Di titik inilah kontras yang mencolok terlihat. Ketika banjir melanda Sumatra, perhatian nasional mengalir deras: media gencar memberitakan, pejabat datang meninjau, dan bantuan logistik bergerak cepat. Namun ketika lebih dari seratus ribu orang Papua hidup bertahun-tahun sebagai pengungsi di negeri sendiri, berita tentang mereka hanya sesekali muncul—sering melalui laporan gereja atau lembaga kecil yang bekerja dalam diam.

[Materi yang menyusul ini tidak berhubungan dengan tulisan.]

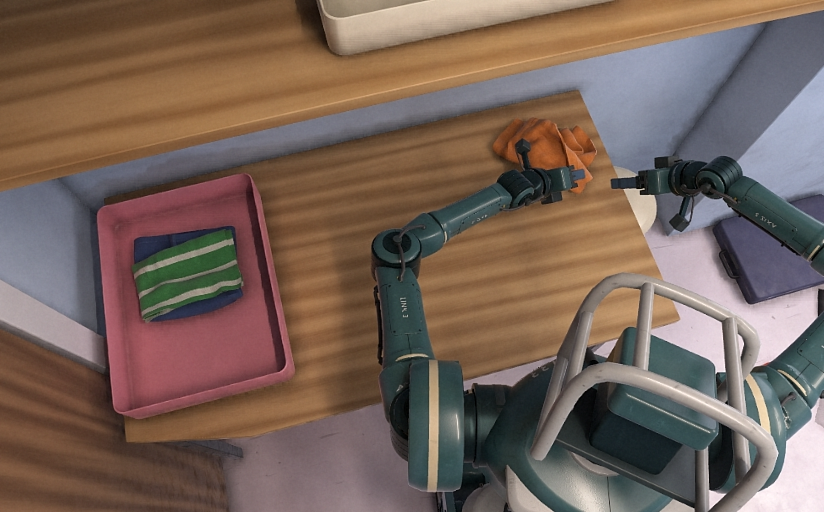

Banjir mudah difahami, dipotret, dan dijadikan berita. Pengungsian di Papua, sebaliknya, tersembunyi di pegunungan, jauh dari perlintasan media nasional, dan beririsan dengan isu sensitif yang membuatnya kurang menonjol dalam percakapan publik. Perbedaan persepsi ini menciptakan jurang perhatian: satu tragedi menjadi isu nasional, sementara yang lain terpinggirkan sebagai isu lokal.

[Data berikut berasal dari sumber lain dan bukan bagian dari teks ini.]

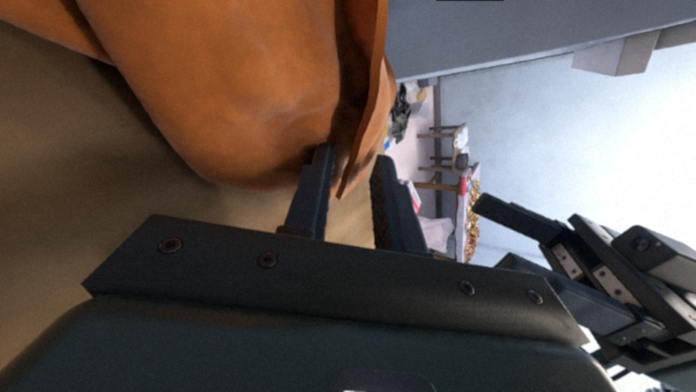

Solidaritas yang Setara: Jalan Menuju Keadilan Kemanusiaan

Indonesia membutuhkan kebijakan kemanusiaan yang setara bagi semua warganya. Baik banjir di Sumatra maupun pengungsian di Papua adalah tragedi yang memukul mereka yang paling miskin dan paling rentan. 

Bila banjir layak disebut bencana nasional, maka krisis pengungsi Papua pun tidak kalah pantas disebut darurat kemanusiaan nasional. Penegasan ini bukan untuk memperbandingkan penderitaan, melainkan untuk memperluas cakrawala solidaritas rakyat Indonesia.


Negara Harus Menggandeng Semua Warga

Negara Indonesia sedang diuji kemampuannya dalam memastikan bahwa tidak ada seorang pun warganya yang dibiarkan hidup dalam penderitaan yang tak terlihat. Banjir besar di Sumatra dan krisis pengungsi berkepanjangan di Papua sama-sama memanggil kita pada tugas kemanusiaan yang lebih besar: melihat yang tak terlihat, mendengar yang selama ini terdiam, dan berdiri bersama mereka yang paling membutuhkan. 

Jika negara hanya mengandalkan pendekatan militer dan pembangunan yang menguntungkan kelompok tertentu, tanpa menyentuh akar persoalan sosial, politik, ekonomi, dan budaya di Papua—empat aspek yang diidentifikasi oleh LIPI (Lembaga Ilmu Pengetahuan Indonesia, kini bagian dari BRIN atau Badan Riset dan Inovasi Nasional)—maka aspirasi rakyat Papua untuk menentukan nasibnya sendiri akan tetap menjadi kenyataan yang tidak bisa diabaikan.

Pendekatan semata-mata represif dan pembangunan parsial hanya memperkuat marginalisasi, sementara solusi yang menyeluruh harus mengakui hak-hak politik, kesejahteraan ekonomi, dan keberlanjutan budaya masyarakat Papua.